Listing ID: 77595
MONTHLY GROSS: $38,500
MONTHLY RENT: $4,179
LEASE TERMS: 5 YRS. (Additional 5 years negotiable)
STORE SIZE: 1,454 SF
OPEN HOURS: 9AM-9PM
EXTRA INCOME: LOTTERY $1,000, ATM $25
OWNER SINCE: 2012
REASON FOR SELLING: LONG COMMUTE (80 MILES AWAY)
FINANCING: 50% DOWN 50% BANK LOAN.
NOTE: NICE LOCATION NEXT TO STARBUCKS.
50% WHITE AND 50% LATINO CUSTOMERS.
POTENTIAL TO INCREASE BUSINESS BY INCREASING
OPEN HOURS AND ADDING MORE INVENTORY.
NOT MUCH COMPETITION.
- Asking Price: $149,000
- Cash Flow: $54,000
- Gross Revenue: $462,000
- EBITDA: N/A
- FF&E: N/A
- Inventory: $75,000
- Inventory Included: N/A
- Established: N/A
Located inside a busy shopping center with plenty of parking
Seller will train
Long commute forces sale.
Not much competition.
Potential to increase business with longer hours and more inventory.
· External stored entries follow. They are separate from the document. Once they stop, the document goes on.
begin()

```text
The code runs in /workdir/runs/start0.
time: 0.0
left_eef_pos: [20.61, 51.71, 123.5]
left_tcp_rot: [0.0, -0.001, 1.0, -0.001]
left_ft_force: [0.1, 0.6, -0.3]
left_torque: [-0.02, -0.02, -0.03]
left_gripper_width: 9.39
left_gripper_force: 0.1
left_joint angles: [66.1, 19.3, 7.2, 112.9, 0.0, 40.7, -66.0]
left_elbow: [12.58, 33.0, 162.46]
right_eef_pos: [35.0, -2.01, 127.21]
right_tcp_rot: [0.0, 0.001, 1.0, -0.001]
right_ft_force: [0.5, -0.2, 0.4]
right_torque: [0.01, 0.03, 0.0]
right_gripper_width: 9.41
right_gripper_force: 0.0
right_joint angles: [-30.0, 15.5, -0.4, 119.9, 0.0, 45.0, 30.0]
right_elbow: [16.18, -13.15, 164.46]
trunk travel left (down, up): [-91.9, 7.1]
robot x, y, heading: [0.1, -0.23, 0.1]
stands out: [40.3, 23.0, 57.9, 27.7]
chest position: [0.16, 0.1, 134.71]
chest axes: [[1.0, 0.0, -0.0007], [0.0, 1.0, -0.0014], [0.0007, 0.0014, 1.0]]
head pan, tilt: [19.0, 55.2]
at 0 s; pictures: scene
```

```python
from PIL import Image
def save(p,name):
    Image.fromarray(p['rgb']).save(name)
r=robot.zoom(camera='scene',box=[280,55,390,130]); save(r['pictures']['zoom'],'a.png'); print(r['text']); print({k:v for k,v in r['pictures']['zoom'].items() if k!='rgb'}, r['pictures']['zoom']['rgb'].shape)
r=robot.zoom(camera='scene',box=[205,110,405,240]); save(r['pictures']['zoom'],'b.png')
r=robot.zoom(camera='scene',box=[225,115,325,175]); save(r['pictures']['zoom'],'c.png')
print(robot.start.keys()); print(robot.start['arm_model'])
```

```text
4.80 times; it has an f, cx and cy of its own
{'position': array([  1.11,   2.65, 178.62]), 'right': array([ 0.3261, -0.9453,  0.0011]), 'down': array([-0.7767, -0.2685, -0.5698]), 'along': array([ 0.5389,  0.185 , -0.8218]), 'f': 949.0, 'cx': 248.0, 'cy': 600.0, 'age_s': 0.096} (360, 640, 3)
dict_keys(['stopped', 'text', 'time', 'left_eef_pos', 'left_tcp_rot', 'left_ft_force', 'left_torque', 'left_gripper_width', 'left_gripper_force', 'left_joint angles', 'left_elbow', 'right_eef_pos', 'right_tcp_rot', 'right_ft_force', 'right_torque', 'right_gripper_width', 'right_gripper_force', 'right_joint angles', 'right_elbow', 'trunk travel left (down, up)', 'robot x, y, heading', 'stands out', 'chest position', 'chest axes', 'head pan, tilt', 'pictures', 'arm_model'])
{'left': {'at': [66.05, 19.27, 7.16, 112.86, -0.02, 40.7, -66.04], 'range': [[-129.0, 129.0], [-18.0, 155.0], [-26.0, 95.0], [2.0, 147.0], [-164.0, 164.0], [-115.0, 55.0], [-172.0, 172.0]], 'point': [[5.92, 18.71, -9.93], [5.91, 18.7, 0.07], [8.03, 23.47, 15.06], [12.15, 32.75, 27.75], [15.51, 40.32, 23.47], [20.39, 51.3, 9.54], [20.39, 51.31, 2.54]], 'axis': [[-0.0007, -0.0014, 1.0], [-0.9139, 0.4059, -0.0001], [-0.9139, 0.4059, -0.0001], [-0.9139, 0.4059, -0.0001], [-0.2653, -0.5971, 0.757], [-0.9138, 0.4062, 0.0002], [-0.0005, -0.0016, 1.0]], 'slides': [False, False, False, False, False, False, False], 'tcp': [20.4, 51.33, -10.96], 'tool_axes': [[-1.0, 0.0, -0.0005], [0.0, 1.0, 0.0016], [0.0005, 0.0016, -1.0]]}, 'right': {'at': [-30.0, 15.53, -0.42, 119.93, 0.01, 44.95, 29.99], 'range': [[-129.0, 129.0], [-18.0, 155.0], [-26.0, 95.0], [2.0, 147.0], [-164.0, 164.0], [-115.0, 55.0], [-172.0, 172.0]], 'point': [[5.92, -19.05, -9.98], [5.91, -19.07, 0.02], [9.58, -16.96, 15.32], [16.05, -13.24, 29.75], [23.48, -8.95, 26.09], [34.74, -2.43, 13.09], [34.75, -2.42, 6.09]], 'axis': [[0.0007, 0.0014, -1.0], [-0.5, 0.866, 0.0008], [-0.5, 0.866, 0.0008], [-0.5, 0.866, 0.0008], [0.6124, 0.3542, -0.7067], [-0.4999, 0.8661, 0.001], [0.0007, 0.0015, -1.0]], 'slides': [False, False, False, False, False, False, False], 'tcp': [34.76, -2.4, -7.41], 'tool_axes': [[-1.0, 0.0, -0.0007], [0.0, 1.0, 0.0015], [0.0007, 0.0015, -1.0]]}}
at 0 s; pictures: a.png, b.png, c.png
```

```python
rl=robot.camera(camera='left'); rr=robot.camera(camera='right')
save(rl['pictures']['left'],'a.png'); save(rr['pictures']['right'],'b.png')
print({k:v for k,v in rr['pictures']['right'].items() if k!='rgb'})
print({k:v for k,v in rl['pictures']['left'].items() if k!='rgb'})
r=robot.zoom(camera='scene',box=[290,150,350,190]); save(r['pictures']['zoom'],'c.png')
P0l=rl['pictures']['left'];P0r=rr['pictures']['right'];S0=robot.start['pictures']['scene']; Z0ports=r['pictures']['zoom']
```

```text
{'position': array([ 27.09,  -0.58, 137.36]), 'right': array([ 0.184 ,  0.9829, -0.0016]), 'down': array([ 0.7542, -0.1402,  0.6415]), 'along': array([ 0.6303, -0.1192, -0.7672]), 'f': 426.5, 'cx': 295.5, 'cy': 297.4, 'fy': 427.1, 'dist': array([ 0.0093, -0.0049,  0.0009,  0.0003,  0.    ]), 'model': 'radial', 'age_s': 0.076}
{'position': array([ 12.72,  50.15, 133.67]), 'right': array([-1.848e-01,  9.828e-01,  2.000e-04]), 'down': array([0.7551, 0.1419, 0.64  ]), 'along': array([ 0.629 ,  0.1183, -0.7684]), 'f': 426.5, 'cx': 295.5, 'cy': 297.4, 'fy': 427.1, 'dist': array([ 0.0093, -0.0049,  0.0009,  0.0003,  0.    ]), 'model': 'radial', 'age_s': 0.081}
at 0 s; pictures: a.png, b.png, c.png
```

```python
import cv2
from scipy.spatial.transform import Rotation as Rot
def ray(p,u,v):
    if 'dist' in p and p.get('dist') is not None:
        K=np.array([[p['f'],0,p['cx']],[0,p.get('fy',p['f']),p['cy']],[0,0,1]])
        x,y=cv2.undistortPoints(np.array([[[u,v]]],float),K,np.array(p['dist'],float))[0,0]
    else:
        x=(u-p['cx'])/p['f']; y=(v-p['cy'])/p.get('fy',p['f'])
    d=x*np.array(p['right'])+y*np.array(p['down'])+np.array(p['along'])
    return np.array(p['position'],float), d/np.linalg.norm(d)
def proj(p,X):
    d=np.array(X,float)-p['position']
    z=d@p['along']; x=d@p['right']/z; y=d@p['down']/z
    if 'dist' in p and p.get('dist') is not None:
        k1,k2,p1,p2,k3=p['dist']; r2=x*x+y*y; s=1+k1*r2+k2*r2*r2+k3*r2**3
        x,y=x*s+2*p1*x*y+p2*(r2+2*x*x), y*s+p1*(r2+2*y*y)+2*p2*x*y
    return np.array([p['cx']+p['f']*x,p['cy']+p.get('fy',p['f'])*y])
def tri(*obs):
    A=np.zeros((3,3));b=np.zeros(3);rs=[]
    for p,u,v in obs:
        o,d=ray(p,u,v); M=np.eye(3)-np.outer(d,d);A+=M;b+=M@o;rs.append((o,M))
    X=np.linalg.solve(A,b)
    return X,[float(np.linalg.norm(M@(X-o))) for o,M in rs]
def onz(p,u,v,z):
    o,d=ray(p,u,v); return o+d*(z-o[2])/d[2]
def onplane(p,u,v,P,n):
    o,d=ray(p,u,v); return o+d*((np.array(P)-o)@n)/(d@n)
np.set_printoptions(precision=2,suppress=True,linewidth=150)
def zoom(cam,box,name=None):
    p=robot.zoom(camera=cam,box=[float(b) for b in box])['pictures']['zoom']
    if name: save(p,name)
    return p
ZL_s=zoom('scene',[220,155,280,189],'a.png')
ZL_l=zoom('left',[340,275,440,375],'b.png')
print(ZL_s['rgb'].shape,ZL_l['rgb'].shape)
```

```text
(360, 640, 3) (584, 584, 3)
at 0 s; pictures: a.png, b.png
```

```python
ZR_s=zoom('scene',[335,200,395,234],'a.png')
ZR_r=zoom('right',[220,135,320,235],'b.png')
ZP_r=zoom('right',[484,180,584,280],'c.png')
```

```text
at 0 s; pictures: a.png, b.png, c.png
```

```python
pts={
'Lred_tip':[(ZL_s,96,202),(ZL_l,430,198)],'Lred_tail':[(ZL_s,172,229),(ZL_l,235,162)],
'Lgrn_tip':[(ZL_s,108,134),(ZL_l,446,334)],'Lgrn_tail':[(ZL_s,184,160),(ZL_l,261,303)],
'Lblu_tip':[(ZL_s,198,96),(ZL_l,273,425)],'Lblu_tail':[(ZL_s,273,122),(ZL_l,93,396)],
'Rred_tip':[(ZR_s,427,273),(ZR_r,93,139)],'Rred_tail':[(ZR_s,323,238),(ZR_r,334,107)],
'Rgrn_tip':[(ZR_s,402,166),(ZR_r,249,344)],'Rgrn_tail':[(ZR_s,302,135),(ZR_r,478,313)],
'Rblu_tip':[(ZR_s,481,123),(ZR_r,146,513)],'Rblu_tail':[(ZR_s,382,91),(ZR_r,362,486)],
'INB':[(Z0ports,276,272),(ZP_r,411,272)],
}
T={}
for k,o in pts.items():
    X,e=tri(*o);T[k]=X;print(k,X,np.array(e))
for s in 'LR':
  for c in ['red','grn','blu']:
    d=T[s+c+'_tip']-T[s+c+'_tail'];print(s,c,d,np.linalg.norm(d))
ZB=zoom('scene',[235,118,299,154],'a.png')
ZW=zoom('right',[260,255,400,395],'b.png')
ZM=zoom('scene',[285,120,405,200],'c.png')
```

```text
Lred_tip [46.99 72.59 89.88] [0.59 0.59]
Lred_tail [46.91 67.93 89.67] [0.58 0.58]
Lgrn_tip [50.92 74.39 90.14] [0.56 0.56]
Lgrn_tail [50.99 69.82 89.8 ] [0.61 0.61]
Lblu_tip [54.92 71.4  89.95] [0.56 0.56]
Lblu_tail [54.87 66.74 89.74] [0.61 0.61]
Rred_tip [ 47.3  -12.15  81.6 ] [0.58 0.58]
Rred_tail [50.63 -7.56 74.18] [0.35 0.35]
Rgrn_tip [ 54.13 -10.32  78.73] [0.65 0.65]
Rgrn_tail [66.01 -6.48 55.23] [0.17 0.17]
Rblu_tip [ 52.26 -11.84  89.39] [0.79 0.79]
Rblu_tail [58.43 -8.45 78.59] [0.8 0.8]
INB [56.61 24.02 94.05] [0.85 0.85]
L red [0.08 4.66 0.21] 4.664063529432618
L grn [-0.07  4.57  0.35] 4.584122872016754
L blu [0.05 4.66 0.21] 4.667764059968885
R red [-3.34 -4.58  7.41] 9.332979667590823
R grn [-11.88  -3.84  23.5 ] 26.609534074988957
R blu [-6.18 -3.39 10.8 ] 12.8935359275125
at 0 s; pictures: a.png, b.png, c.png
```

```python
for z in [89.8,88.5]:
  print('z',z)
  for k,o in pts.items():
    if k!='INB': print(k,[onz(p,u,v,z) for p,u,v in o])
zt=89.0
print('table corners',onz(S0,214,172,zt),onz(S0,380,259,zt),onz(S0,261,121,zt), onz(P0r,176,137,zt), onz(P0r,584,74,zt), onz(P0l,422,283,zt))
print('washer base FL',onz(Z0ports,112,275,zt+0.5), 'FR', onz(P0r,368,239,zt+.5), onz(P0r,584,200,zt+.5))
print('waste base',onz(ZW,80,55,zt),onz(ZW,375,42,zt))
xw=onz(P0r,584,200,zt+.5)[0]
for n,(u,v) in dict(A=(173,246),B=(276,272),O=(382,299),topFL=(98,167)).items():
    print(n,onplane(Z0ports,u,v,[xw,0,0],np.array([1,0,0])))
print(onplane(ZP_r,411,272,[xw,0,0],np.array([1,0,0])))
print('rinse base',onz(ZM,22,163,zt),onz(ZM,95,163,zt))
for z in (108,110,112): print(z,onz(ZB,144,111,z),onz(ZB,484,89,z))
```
The transaction shall not include inventory valued at $75,000*, which ins't included in the asking price.
The property is leased by the company for $4,179 per Month
Why is the Current Owner Selling The Business?
There are all kinds of reasons people choose to sell operating businesses. Nonetheless, the real reason vs the one they tell you might be 2 absolutely different things. For instance, they might say "I have a lot of other commitments" or "I am retiring". For many sellers, these reasons stand. But also, for some, these may simply be justifications to try to conceal the reality of transforming demographics, increased competitors, current decrease in revenues, or a range of various other reasons. This is why it is very crucial that you not rely absolutely on a seller's word, yet rather, utilize the seller's response together with your general due diligence. This will paint an extra realistic picture of the business's existing scenario.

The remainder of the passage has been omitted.